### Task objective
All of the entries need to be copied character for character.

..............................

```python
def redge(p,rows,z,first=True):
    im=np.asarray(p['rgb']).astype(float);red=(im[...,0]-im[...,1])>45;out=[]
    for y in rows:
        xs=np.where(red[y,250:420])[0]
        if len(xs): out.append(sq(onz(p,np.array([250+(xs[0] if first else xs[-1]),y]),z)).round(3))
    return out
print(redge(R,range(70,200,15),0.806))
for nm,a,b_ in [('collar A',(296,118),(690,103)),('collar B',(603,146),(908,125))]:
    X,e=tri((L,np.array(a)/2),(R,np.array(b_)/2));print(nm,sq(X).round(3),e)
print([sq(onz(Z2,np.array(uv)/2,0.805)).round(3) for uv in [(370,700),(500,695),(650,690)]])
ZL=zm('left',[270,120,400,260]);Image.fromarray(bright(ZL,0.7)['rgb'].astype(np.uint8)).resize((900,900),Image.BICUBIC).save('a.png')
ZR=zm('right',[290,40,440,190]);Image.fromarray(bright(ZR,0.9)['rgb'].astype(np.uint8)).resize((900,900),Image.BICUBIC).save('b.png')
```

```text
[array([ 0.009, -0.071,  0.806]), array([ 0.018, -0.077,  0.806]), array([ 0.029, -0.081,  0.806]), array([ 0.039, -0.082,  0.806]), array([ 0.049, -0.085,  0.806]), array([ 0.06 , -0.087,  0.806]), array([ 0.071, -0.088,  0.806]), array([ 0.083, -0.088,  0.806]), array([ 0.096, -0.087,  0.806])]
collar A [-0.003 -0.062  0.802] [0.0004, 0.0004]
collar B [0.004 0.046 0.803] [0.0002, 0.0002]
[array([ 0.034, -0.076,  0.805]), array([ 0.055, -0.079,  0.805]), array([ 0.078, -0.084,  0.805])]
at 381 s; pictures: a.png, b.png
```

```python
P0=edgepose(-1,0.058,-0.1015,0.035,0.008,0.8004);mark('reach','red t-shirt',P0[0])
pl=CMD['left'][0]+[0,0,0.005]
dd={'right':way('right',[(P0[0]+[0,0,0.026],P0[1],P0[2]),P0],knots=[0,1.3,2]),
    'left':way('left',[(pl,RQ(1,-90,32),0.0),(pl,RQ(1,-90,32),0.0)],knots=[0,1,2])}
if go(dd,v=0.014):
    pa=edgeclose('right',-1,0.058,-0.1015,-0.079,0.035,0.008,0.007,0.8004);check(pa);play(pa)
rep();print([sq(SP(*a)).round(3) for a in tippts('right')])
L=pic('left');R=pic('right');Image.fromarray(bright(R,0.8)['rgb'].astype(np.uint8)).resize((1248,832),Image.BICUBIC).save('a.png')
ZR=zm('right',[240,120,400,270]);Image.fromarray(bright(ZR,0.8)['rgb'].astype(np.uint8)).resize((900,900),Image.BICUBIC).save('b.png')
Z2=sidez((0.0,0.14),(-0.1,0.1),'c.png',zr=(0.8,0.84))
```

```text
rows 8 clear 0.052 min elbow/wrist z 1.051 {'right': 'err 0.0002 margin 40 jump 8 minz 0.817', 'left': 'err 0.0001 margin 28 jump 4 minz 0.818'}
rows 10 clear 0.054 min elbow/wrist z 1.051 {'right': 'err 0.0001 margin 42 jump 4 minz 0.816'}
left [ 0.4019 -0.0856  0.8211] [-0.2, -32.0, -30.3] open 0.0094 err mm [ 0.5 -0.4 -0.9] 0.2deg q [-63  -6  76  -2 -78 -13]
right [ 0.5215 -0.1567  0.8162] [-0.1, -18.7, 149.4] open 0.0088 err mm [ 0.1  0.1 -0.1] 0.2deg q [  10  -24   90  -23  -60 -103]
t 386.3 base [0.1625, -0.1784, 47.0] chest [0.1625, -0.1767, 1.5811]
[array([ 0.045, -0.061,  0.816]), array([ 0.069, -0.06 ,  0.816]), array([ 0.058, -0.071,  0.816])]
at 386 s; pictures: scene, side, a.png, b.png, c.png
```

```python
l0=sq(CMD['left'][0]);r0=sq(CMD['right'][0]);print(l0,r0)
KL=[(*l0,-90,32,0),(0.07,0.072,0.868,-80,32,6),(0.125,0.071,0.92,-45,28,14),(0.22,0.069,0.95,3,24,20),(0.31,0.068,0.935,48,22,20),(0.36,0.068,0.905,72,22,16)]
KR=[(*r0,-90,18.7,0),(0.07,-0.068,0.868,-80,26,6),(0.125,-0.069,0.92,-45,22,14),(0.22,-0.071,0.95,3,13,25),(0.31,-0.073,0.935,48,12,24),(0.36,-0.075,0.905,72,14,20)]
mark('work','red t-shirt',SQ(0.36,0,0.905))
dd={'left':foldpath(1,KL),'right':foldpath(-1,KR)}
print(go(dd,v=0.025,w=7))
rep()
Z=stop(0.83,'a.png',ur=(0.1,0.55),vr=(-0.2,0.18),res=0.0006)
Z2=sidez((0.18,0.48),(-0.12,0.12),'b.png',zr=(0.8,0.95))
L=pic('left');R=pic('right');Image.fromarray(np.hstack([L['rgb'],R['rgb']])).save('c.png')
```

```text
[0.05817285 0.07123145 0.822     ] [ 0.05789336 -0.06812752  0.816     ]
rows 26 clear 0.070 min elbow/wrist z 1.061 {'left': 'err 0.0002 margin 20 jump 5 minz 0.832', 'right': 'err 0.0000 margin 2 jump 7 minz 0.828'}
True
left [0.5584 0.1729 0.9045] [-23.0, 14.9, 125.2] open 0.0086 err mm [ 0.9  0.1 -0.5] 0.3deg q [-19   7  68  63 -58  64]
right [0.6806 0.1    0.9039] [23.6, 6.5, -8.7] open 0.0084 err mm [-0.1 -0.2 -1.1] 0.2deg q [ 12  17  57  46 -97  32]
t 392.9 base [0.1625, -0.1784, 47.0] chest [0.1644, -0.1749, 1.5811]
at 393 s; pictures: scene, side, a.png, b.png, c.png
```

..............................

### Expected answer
```python
def redge(p,rows,z,first=True):
    im=np.asarray(p['rgb']).astype(float);red=(im[...,0]-im[...,1])>45;out=[]
    for y in rows:
        xs=np.where(red[y,250:420])[0]
        if len(xs): out.append(sq(onz(p,np.array([250+(xs[0] if first else xs[-1]),y]),z)).round(3))
    return out
print(redge(R,range(70,200,15),0.806))
for nm,a,b_ in [('collar A',(296,118),(690,103)),('collar B',(603,146),(908,125))]:
    X,e=tri((L,np.array(a)/2),(R,np.array(b_)/2));print(nm,sq(X).round(3),e)
print([sq(onz(Z2,np.array(uv)/2,0.805)).round(3) for uv in [(370,700),(500,695),(650,690)]])
ZL=zm('left',[270,120,400,260]);Image.fromarray(bright(ZL,0.7)['rgb'].astype(np.uint8)).resize((900,900),Image.BICUBIC).save('a.png')
ZR=zm('right',[290,40,440,190]);Image.fromarray(bright(ZR,0.9)['rgb'].astype(np.uint8)).resize((900,900),Image.BICUBIC).save('b.png')
```

```text
[array([ 0.009, -0.071,  0.806]), array([ 0.018, -0.077,  0.806]), array([ 0.029, -0.081,  0.806]), array([ 0.039, -0.082,  0.806]), array([ 0.049, -0.085,  0.806]), array([ 0.06 , -0.087,  0.806]), array([ 0.071, -0.088,  0.806]), array([ 0.083, -0.088,  0.806]), array([ 0.096, -0.087,  0.806])]
collar A [-0.003 -0.062  0.802] [0.0004, 0.0004]
collar B [0.004 0.046 0.803] [0.0002, 0.0002]
[array([ 0.034, -0.076,  0.805]), array([ 0.055, -0.079,  0.805]), array([ 0.078, -0.084,  0.805])]
at 381 s; pictures: a.png, b.png
```

```python
P0=edgepose(-1,0.058,-0.1015,0.035,0.008,0.8004);mark('reach','red t-shirt',P0[0])
pl=CMD['left'][0]+[0,0,0.005]
dd={'right':way('right',[(P0[0]+[0,0,0.026],P0[1],P0[2]),P0],knots=[0,1.3,2]),
    'left':way('left',[(pl,RQ(1,-90,32),0.0),(pl,RQ(1,-90,32),0.0)],knots=[0,1,2])}
if go(dd,v=0.014):
    pa=edgeclose('right',-1,0.058,-0.1015,-0.079,0.035,0.008,0.007,0.8004);check(pa);play(pa)
rep();print([sq(SP(*a)).round(3) for a in tippts('right')])
L=pic('left');R=pic('right');Image.fromarray(bright(R,0.8)['rgb'].astype(np.uint8)).resize((1248,832),Image.BICUBIC).save('a.png')
ZR=zm('right',[240,120,400,270]);Image.fromarray(bright(ZR,0.8)['rgb'].astype(np.uint8)).resize((900,900),Image.BICUBIC).save('b.png')
Z2=sidez((0.0,0.14),(-0.1,0.1),'c.png',zr=(0.8,0.84))
```

```text
rows 8 clear 0.052 min elbow/wrist z 1.051 {'right': 'err 0.0002 margin 40 jump 8 minz 0.817', 'left': 'err 0.0001 margin 28 jump 4 minz 0.818'}
rows 10 clear 0.054 min elbow/wrist z 1.051 {'right': 'err 0.0001 margin 42 jump 4 minz 0.816'}
left [ 0.4019 -0.0856  0.8211] [-0.2, -32.0, -30.3] open 0.0094 err mm [ 0.5 -0.4 -0.9] 0.2deg q [-63  -6  76  -2 -78 -13]
right [ 0.5215 -0.1567  0.8162] [-0.1, -18.7, 149.4] open 0.0088 err mm [ 0.1  0.1 -0.1] 0.2deg q [  10  -24   90  -23  -60 -103]
t 386.3 base [0.1625, -0.1784, 47.0] chest [0.1625, -0.1767, 1.5811]
[array([ 0.045, -0.061,  0.816]), array([ 0.069, -0.06 ,  0.816]), array([ 0.058, -0.071,  0.816])]
at 386 s; pictures: scene, side, a.png, b.png, c.png
```

```python
l0=sq(CMD['left'][0]);r0=sq(CMD['right'][0]);print(l0,r0)
KL=[(*l0,-90,32,0),(0.07,0.072,0.868,-80,32,6),(0.125,0.071,0.92,-45,28,14),(0.22,0.069,0.95,3,24,20),(0.31,0.068,0.935,48,22,20),(0.36,0.068,0.905,72,22,16)]
KR=[(*r0,-90,18.7,0),(0.07,-0.068,0.868,-80,26,6),(0.125,-0.069,0.92,-45,22,14),(0.22,-0.071,0.95,3,13,25),(0.31,-0.073,0.935,48,12,24),(0.36,-0.075,0.905,72,14,20)]
mark('work','red t-shirt',SQ(0.36,0,0.905))
dd={'left':foldpath(1,KL),'right':foldpath(-1,KR)}
print(go(dd,v=0.025,w=7))
rep()
Z=stop(0.83,'a.png',ur=(0.1,0.55),vr=(-0.2,0.18),res=0.0006)
Z2=sidez((0.18,0.48),(-0.12,0.12),'b.png',zr=(0.8,0.95))
L=pic('left');R=pic('right');Image.fromarray(np.hstack([L['rgb'],R['rgb']])).save('c.png')
```

```text
[0.05817285 0.07123145 0.822     ] [ 0.05789336 -0.06812752  0.816     ]
rows 26 clear 0.070 min elbow/wrist z 1.061 {'left': 'err 0.0002 margin 20 jump 5 minz 0.832', 'right': 'err 0.0000 margin 2 jump 7 minz 0.828'}
True
left [0.5584 0.1729 0.9045] [-23.0, 14.9, 125.2] open 0.0086 err mm [ 0.9  0.1 -0.5] 0.3deg q [-19   7  68  63 -58  64]
right [0.6806 0.1    0.9039] [23.6, 6.5, -8.7] open 0.0084 err mm [-0.1 -0.2 -1.1] 0.2deg q [ 12  17  57  46 -97  32]
t 392.9 base [0.1625, -0.1784, 47.0] chest [0.1644, -0.1749, 1.5811]
at 393 s; pictures: scene, side, a.png, b.png, c.png
```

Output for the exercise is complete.